When the need for the leave is not foreseeable, however, employee is only required to give as much notice as is practicable. Generally, this means that employee must inform employer within one or two business days of her learning that she needs to take the leave. But if the need for the leave results from a sudden inability to work due to employee’s chronic serious health condition, employee would obviously not learn of the need for the leave until the moment it arises. In that case, which is essentially an emergency, employee is permitted to take the leave without providing any notice at all.

The regulations also provide that “there is no limit on the size of an increment of leave when an employee takes intermittent leave or leave on a reduced leave schedule. However, an employer may limit leave increments to the shortest period of time that the employer’s payroll system uses to account for absences or use of leave, provided it is one hour or less.” Thus, at a minimum, employer must allow a leave that is as short as one hour, but it must allow an even shorter interval if employer keeps track of time for payroll purposes in shorter increments.

Other than a limited exception for certain highly compensated employees (the highest paid 10 percent) there is no exception in the FMLA or its implementing regulations for hardship on the employer. This standard is more generous than that in the Americans with Disabilities Act (“ADA”) and the Maine Human Rights Act (“MHRA”). Both the ADA and the MHRA require employers to provide “reasonable accommodations” such as leaves of absence, but they are not required to do so if it would cause significant difficulty or expense. Courts have generally been sympathetic to employer arguments that it poses an “undue hardship” to accommodate unpredictable and intermittent leaves of absence. Accordingly, employees whose conditions render them occasionally and unpredictably unable to work frequently cannot rely on the ADA or the MHRA for protection.

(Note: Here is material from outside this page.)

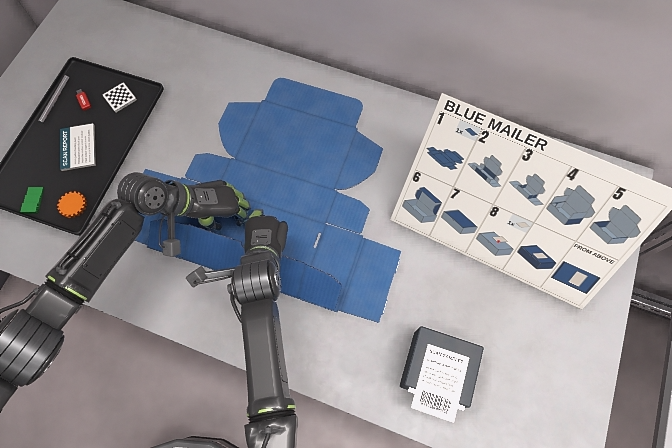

Because there is no such limitation in the FMLA, however, covered employees cannot be disciplined or terminated for taking short episodic breaks that are medically necessary for “chronic serious health conditions” despite the fact that doing so may cause an undue hardship on employer.

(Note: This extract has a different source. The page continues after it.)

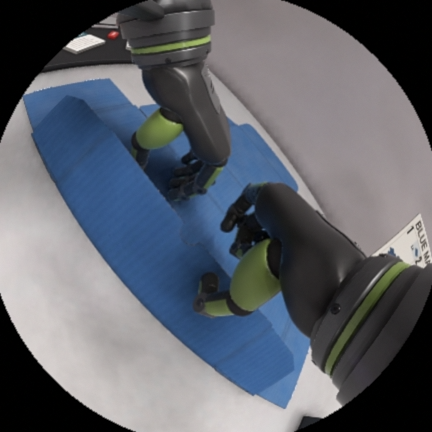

Furthermore, it is employer’s obligation to treat the leave as FMLA-qualifying, even if employee does not explicitly invoke the FMLA. Employee is only required to explain the reason for the leave. It is employer’s responsibility to then seek additional information, if necessary, to determine whether the leave is covered by the FMLA. In other words, employer is charged with knowledge of the FMLA, not employee.

Accordingly, in the example given above, if the employee with chronic fatigue syndrome tells employer that she needs to take a break because she is unable to work due to her CFS, employer must find out whether she meets FMLA criteria, and, if so, it must allow her to take the break. If covered breaks are denied or if employee is fired for taking them, she would have a valid claim against employer.

Of course, covered employees cannot take unlimited breaks. Just as with all leaves under the FMLA, intermittent breaks cannot exceed a maximum of the equivalent of twelve workweeks in a given twelve-month period. Any extended FMLA leaves of absence would also contribute to the twelve-week total. But twelve weeks split into onehour increments adds up to a lot of allowable time off. The FMLA thus provides solid protection for employees with chronic serious health conditions who need to take intermittent leaves of absence.